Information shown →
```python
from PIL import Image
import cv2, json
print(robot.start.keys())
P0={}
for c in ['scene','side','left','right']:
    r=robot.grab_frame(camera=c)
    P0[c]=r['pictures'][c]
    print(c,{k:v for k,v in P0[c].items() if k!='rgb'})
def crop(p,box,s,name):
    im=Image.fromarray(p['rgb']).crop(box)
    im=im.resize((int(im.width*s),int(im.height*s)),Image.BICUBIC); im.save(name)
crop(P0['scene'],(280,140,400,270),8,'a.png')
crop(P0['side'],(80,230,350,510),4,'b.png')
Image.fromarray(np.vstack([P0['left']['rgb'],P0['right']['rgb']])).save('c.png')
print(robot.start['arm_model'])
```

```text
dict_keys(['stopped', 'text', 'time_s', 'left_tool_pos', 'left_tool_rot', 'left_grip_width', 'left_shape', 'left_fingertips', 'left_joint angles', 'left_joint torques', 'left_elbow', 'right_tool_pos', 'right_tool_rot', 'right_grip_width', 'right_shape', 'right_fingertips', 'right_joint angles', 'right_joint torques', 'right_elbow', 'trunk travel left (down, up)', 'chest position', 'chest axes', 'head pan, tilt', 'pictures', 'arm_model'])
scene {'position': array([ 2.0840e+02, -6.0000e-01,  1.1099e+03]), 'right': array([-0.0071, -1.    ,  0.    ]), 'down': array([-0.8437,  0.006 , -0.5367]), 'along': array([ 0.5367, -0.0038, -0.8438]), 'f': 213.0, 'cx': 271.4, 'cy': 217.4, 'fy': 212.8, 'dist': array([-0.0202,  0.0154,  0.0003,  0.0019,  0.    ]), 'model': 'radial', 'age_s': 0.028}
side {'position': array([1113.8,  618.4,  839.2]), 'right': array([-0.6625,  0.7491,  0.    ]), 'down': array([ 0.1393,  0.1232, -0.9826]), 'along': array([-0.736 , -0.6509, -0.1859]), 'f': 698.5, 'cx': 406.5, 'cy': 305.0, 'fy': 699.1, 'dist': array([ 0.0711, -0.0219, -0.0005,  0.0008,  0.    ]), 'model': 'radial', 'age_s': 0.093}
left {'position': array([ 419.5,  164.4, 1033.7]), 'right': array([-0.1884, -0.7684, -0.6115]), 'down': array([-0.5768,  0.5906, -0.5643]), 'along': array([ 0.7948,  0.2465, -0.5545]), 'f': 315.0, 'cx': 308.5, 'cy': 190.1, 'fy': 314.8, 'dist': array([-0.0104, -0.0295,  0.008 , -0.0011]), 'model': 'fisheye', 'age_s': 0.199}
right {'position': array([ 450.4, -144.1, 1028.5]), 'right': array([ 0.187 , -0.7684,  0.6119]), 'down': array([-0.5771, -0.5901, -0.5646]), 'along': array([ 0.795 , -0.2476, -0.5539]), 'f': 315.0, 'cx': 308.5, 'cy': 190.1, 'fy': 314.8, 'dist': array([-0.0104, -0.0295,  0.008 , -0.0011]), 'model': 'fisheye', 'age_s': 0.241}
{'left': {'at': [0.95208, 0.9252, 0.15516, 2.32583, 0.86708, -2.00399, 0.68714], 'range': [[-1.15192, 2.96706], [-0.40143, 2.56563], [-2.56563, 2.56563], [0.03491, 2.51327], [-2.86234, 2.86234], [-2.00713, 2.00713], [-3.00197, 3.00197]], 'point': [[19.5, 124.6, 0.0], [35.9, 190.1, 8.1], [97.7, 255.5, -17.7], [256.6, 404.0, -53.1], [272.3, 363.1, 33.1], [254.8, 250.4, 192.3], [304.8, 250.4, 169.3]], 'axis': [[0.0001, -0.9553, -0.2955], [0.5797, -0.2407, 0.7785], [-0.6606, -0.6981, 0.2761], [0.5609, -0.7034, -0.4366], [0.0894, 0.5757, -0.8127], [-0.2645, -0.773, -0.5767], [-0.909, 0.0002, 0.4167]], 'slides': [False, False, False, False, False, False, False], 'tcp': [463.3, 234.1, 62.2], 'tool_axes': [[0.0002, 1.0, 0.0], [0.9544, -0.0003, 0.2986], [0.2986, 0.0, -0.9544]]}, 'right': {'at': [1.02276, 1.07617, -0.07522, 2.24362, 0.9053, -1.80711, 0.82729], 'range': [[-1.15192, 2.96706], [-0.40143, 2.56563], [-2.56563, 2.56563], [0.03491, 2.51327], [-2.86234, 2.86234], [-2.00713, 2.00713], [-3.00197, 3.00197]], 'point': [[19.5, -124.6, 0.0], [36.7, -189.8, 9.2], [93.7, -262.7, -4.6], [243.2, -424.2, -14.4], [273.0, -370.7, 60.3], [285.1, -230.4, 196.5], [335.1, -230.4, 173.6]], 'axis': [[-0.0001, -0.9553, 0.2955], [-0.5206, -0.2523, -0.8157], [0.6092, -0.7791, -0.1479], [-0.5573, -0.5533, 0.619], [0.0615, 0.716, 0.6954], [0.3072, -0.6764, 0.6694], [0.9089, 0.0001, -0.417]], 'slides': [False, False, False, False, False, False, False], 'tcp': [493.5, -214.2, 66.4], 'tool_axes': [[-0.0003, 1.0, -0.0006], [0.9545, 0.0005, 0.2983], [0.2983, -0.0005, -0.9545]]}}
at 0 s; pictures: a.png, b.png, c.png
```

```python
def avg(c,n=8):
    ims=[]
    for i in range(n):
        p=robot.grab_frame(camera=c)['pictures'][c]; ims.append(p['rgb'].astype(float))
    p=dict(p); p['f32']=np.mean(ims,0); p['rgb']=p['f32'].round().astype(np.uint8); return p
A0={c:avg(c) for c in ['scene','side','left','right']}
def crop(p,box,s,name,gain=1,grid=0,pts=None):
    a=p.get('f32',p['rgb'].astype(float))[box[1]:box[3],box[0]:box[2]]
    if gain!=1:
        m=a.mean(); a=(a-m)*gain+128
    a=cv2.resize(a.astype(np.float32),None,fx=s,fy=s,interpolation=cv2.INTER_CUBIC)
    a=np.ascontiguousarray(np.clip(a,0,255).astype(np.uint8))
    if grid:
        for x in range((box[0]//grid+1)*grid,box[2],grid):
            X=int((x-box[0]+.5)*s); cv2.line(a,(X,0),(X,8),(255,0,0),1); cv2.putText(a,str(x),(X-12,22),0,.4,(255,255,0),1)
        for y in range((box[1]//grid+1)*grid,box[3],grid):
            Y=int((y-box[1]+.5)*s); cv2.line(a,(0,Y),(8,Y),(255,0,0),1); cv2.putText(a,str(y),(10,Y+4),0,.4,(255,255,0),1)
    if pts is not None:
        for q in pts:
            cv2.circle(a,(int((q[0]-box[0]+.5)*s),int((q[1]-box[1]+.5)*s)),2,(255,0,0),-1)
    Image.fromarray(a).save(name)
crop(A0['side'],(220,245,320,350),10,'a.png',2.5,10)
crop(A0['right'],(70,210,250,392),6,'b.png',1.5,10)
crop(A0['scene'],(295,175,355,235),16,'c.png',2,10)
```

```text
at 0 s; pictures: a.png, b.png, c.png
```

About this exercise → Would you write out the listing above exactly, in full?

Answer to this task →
```python
from PIL import Image
import cv2, json
print(robot.start.keys())
P0={}
for c in ['scene','side','left','right']:
    r=robot.grab_frame(camera=c)
    P0[c]=r['pictures'][c]
    print(c,{k:v for k,v in P0[c].items() if k!='rgb'})
def crop(p,box,s,name):
    im=Image.fromarray(p['rgb']).crop(box)
    im=im.resize((int(im.width*s),int(im.height*s)),Image.BICUBIC); im.save(name)
crop(P0['scene'],(280,140,400,270),8,'a.png')
crop(P0['side'],(80,230,350,510),4,'b.png')
Image.fromarray(np.vstack([P0['left']['rgb'],P0['right']['rgb']])).save('c.png')
print(robot.start['arm_model'])
```

```text
dict_keys(['stopped', 'text', 'time_s', 'left_tool_pos', 'left_tool_rot', 'left_grip_width', 'left_shape', 'left_fingertips', 'left_joint angles', 'left_joint torques', 'left_elbow', 'right_tool_pos', 'right_tool_rot', 'right_grip_width', 'right_shape', 'right_fingertips', 'right_joint angles', 'right_joint torques', 'right_elbow', 'trunk travel left (down, up)', 'chest position', 'chest axes', 'head pan, tilt', 'pictures', 'arm_model'])
scene {'position': array([ 2.0840e+02, -6.0000e-01,  1.1099e+03]), 'right': array([-0.0071, -1.    ,  0.    ]), 'down': array([-0.8437,  0.006 , -0.5367]), 'along': array([ 0.5367, -0.0038, -0.8438]), 'f': 213.0, 'cx': 271.4, 'cy': 217.4, 'fy': 212.8, 'dist': array([-0.0202,  0.0154,  0.0003,  0.0019,  0.    ]), 'model': 'radial', 'age_s': 0.028}
side {'position': array([1113.8,  618.4,  839.2]), 'right': array([-0.6625,  0.7491,  0.    ]), 'down': array([ 0.1393,  0.1232, -0.9826]), 'along': array([-0.736 , -0.6509, -0.1859]), 'f': 698.5, 'cx': 406.5, 'cy': 305.0, 'fy': 699.1, 'dist': array([ 0.0711, -0.0219, -0.0005,  0.0008,  0.    ]), 'model': 'radial', 'age_s': 0.093}
left {'position': array([ 419.5,  164.4, 1033.7]), 'right': array([-0.1884, -0.7684, -0.6115]), 'down': array([-0.5768,  0.5906, -0.5643]), 'along': array([ 0.7948,  0.2465, -0.5545]), 'f': 315.0, 'cx': 308.5, 'cy': 190.1, 'fy': 314.8, 'dist': array([-0.0104, -0.0295,  0.008 , -0.0011]), 'model': 'fisheye', 'age_s': 0.199}
right {'position': array([ 450.4, -144.1, 1028.5]), 'right': array([ 0.187 , -0.7684,  0.6119]), 'down': array([-0.5771, -0.5901, -0.5646]), 'along': array([ 0.795 , -0.2476, -0.5539]), 'f': 315.0, 'cx': 308.5, 'cy': 190.1, 'fy': 314.8, 'dist': array([-0.0104, -0.0295,  0.008 , -0.0011]), 'model': 'fisheye', 'age_s': 0.241}
{'left': {'at': [0.95208, 0.9252, 0.15516, 2.32583, 0.86708, -2.00399, 0.68714], 'range': [[-1.15192, 2.96706], [-0.40143, 2.56563], [-2.56563, 2.56563], [0.03491, 2.51327], [-2.86234, 2.86234], [-2.00713, 2.00713], [-3.00197, 3.00197]], 'point': [[19.5, 124.6, 0.0], [35.9, 190.1, 8.1], [97.7, 255.5, -17.7], [256.6, 404.0, -53.1], [272.3, 363.1, 33.1], [254.8, 250.4, 192.3], [304.8, 250.4, 169.3]], 'axis': [[0.0001, -0.9553, -0.2955], [0.5797, -0.2407, 0.7785], [-0.6606, -0.6981, 0.2761], [0.5609, -0.7034, -0.4366], [0.0894, 0.5757, -0.8127], [-0.2645, -0.773, -0.5767], [-0.909, 0.0002, 0.4167]], 'slides': [False, False, False, False, False, False, False], 'tcp': [463.3, 234.1, 62.2], 'tool_axes': [[0.0002, 1.0, 0.0], [0.9544, -0.0003, 0.2986], [0.2986, 0.0, -0.9544]]}, 'right': {'at': [1.02276, 1.07617, -0.07522, 2.24362, 0.9053, -1.80711, 0.82729], 'range': [[-1.15192, 2.96706], [-0.40143, 2.56563], [-2.56563, 2.56563], [0.03491, 2.51327], [-2.86234, 2.86234], [-2.00713, 2.00713], [-3.00197, 3.00197]], 'point': [[19.5, -124.6, 0.0], [36.7, -189.8, 9.2], [93.7, -262.7, -4.6], [243.2, -424.2, -14.4], [273.0, -370.7, 60.3], [285.1, -230.4, 196.5], [335.1, -230.4, 173.6]], 'axis': [[-0.0001, -0.9553, 0.2955], [-0.5206, -0.2523, -0.8157], [0.6092, -0.7791, -0.1479], [-0.5573, -0.5533, 0.619], [0.0615, 0.716, 0.6954], [0.3072, -0.6764, 0.6694], [0.9089, 0.0001, -0.417]], 'slides': [False, False, False, False, False, False, False], 'tcp': [493.5, -214.2, 66.4], 'tool_axes': [[-0.0003, 1.0, -0.0006], [0.9545, 0.0005, 0.2983], [0.2983, -0.0005, -0.9545]]}}
at 0 s; pictures: a.png, b.png, c.png
```

```python
def avg(c,n=8):
    ims=[]
    for i in range(n):
        p=robot.grab_frame(camera=c)['pictures'][c]; ims.append(p['rgb'].astype(float))
    p=dict(p); p['f32']=np.mean(ims,0); p['rgb']=p['f32'].round().astype(np.uint8); return p
A0={c:avg(c) for c in ['scene','side','left','right']}
def crop(p,box,s,name,gain=1,grid=0,pts=None):
    a=p.get('f32',p['rgb'].astype(float))[box[1]:box[3],box[0]:box[2]]
    if gain!=1:
        m=a.mean(); a=(a-m)*gain+128
    a=cv2.resize(a.astype(np.float32),None,fx=s,fy=s,interpolation=cv2.INTER_CUBIC)
    a=np.ascontiguousarray(np.clip(a,0,255).astype(np.uint8))
    if grid:
        for x in range((box[0]//grid+1)*grid,box[2],grid):
            X=int((x-box[0]+.5)*s); cv2.line(a,(X,0),(X,8),(255,0,0),1); cv2.putText(a,str(x),(X-12,22),0,.4,(255,255,0),1)
        for y in range((box[1]//grid+1)*grid,box[3],grid):
            Y=int((y-box[1]+.5)*s); cv2.line(a,(0,Y),(8,Y),(255,0,0),1); cv2.putText(a,str(y),(10,Y+4),0,.4,(255,255,0),1)
    if pts is not None:
        for q in pts:
            cv2.circle(a,(int((q[0]-box[0]+.5)*s),int((q[1]-box[1]+.5)*s)),2,(255,0,0),-1)
    Image.fromarray(a).save(name)
crop(A0['side'],(220,245,320,350),10,'a.png',2.5,10)
crop(A0['right'],(70,210,250,392),6,'b.png',1.5,10)
crop(A0['scene'],(295,175,355,235),16,'c.png',2,10)
```

```text
at 0 s; pictures: a.png, b.png, c.png
```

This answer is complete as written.